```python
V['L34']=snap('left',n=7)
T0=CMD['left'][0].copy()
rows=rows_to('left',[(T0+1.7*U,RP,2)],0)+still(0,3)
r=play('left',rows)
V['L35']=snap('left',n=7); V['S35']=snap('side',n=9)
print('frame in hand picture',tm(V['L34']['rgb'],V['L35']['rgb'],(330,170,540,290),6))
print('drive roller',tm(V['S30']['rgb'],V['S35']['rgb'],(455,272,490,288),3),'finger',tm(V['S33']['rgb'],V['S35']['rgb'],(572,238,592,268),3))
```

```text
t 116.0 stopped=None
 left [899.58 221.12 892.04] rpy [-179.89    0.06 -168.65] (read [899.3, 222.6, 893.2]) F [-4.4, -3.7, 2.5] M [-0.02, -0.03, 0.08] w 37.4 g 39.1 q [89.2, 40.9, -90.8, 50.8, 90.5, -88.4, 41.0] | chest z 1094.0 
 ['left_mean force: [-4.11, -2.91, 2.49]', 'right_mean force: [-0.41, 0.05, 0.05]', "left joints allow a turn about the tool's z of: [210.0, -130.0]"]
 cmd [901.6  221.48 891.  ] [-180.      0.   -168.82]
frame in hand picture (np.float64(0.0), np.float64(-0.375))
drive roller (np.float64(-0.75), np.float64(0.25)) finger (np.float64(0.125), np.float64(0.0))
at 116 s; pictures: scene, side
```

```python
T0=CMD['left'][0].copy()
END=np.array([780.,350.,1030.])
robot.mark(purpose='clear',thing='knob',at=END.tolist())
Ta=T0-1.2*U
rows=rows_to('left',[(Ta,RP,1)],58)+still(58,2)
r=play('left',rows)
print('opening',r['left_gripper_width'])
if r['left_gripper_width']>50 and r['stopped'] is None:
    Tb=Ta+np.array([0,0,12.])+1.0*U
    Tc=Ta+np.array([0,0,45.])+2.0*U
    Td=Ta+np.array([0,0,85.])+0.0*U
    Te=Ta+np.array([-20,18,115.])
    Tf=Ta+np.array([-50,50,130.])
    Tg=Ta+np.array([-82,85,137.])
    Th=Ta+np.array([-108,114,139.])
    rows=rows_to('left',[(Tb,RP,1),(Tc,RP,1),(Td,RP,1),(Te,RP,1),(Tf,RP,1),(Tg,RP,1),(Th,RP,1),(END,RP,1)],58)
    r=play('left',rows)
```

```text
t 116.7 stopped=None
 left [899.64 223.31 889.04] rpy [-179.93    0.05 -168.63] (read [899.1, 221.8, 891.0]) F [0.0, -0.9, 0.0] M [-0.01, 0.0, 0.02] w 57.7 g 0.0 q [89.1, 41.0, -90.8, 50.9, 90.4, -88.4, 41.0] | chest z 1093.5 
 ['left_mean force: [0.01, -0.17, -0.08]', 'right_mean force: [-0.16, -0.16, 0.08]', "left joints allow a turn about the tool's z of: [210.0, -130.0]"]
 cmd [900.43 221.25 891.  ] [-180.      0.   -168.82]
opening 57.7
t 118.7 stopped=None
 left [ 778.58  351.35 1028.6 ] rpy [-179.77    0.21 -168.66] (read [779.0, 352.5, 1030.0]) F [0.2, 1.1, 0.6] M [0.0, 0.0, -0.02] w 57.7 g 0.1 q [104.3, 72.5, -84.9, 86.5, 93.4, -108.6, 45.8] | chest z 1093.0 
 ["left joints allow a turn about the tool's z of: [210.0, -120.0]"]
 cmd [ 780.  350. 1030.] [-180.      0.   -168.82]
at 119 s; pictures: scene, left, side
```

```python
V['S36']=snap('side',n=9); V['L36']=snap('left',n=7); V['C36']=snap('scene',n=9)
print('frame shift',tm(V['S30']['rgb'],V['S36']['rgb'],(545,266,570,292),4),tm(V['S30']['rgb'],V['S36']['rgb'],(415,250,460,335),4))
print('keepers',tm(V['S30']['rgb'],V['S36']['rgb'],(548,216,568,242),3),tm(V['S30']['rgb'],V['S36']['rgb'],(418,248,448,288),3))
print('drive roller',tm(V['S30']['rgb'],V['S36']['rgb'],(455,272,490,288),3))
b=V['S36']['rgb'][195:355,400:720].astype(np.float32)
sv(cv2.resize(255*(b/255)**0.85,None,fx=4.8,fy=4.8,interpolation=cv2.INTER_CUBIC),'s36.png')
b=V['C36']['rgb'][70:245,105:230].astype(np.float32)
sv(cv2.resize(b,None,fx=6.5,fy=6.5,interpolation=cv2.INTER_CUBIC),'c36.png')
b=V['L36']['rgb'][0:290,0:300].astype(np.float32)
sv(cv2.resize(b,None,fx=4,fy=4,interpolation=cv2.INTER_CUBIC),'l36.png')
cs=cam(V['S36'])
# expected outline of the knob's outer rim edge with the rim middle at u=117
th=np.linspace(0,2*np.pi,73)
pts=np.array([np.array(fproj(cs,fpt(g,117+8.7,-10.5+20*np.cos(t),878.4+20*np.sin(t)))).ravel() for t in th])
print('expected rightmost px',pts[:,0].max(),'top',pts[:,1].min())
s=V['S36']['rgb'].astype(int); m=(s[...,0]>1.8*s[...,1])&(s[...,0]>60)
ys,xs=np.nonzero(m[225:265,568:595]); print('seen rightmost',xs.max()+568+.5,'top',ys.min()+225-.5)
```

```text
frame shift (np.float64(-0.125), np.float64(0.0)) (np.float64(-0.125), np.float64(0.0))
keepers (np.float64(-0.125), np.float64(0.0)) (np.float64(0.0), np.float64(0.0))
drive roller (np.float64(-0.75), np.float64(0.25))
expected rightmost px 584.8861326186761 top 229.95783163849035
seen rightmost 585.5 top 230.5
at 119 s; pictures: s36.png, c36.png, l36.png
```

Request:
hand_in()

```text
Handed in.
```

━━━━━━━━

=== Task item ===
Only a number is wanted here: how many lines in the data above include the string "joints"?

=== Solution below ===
3